Fault Lines explores the causes of the financial crisis of 2007-2009. Raghuram Rajan is an accomplished political economist. He currently serves as Governor of the Reserve Bank of India – the chief executive of India’s central bank (something like the Janet Yellen of India). He is on leave from his position as Professor of Finance at the University of Chicago, Booth School of Business. He was Chief Economist of the International Monetary Fund from 2003-2006.
As the title suggests, Rajan argues that a small number of severe systemic misalignments or fault lines collectively account for the crisis. Some of these misalignments are specific to the US, and some apply to economic relations among countries. Specifically, he links the growing perception of economic inequality in the US to politically encouraged easier credit for consumers. He draws a straight line between “too big to fail” and the immoderate risk-taking by US banks prior to the crisis. Finally, the export focus of some countries and the consumer focus of others engender the close connections that allowed a US financial crisis to infect the entire economic world.

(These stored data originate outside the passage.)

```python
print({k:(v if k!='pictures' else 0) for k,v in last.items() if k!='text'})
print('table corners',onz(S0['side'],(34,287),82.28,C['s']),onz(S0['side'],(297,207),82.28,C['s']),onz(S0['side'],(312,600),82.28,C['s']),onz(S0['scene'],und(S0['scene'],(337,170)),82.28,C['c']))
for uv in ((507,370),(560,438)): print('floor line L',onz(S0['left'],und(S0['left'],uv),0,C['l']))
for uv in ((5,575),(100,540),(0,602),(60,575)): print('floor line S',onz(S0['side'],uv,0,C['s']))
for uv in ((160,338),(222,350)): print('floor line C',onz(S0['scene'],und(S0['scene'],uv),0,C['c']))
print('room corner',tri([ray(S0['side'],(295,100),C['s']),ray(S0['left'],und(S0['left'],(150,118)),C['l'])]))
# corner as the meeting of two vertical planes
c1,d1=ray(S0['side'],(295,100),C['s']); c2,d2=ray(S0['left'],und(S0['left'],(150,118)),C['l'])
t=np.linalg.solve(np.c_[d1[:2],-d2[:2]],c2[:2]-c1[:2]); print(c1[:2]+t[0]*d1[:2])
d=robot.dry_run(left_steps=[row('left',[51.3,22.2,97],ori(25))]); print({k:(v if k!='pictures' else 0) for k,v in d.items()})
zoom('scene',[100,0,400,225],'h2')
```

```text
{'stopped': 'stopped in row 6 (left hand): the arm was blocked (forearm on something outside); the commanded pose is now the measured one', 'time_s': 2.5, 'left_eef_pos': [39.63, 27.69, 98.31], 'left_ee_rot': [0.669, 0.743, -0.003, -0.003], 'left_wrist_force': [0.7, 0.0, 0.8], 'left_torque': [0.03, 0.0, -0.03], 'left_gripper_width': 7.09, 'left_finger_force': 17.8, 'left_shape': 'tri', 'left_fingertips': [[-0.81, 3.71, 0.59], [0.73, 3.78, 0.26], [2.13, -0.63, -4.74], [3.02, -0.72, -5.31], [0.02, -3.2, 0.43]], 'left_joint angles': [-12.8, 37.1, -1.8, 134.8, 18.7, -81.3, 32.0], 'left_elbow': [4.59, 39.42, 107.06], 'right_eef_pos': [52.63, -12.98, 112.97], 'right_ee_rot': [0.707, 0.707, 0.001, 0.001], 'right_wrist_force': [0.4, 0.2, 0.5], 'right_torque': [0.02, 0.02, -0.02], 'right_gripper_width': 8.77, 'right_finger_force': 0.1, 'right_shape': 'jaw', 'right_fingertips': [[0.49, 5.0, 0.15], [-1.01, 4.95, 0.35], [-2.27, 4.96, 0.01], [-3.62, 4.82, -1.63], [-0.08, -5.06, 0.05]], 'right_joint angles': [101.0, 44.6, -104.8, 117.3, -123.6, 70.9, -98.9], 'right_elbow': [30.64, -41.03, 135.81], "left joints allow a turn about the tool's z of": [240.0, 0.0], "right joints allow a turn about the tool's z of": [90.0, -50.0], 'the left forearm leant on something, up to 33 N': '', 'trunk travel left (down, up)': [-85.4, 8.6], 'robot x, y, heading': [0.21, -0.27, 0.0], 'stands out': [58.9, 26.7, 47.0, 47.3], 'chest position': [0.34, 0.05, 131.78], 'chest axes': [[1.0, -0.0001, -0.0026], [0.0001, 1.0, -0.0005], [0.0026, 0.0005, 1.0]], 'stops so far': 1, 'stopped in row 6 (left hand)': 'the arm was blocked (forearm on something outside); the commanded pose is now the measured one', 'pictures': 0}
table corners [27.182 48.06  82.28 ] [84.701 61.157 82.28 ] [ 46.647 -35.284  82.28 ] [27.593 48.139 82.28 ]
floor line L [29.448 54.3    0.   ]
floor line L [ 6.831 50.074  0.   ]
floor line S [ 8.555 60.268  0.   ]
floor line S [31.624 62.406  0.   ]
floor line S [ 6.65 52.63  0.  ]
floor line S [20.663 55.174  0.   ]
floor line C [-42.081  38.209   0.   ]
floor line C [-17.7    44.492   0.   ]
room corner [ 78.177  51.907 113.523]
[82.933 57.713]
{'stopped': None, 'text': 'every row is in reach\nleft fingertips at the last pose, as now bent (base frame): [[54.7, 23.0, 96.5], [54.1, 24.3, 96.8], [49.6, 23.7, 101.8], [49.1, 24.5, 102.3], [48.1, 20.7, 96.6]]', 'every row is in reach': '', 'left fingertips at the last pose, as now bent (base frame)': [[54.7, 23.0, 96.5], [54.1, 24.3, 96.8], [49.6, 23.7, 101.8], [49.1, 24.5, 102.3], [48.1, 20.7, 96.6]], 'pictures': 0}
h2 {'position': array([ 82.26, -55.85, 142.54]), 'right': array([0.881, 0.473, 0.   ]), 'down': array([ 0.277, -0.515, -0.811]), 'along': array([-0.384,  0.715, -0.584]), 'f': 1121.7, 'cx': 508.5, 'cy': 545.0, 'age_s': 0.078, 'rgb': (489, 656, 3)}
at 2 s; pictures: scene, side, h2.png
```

Fault Lines offers a very broad perspective on the interactions between politics and economics. The book is not at all mathematically technical (there are no equations, and few numbers), but it is fairly dense. As you begin, you may agree with Alice, “What is the use of a book without pictures or conversations?”1
However, I suspect that you will find that the book repays your reading effort. Rajan provides a rich description of the forces that led to the crisis. You may gain a better-informed perspective on much of the news emanating from New York and Washington. And “surface” political rhetoric may come to seem far more penetrable.
In short, Fault Lines is a compelling story of the financial crisis. Readers will never see the world quite the same way again.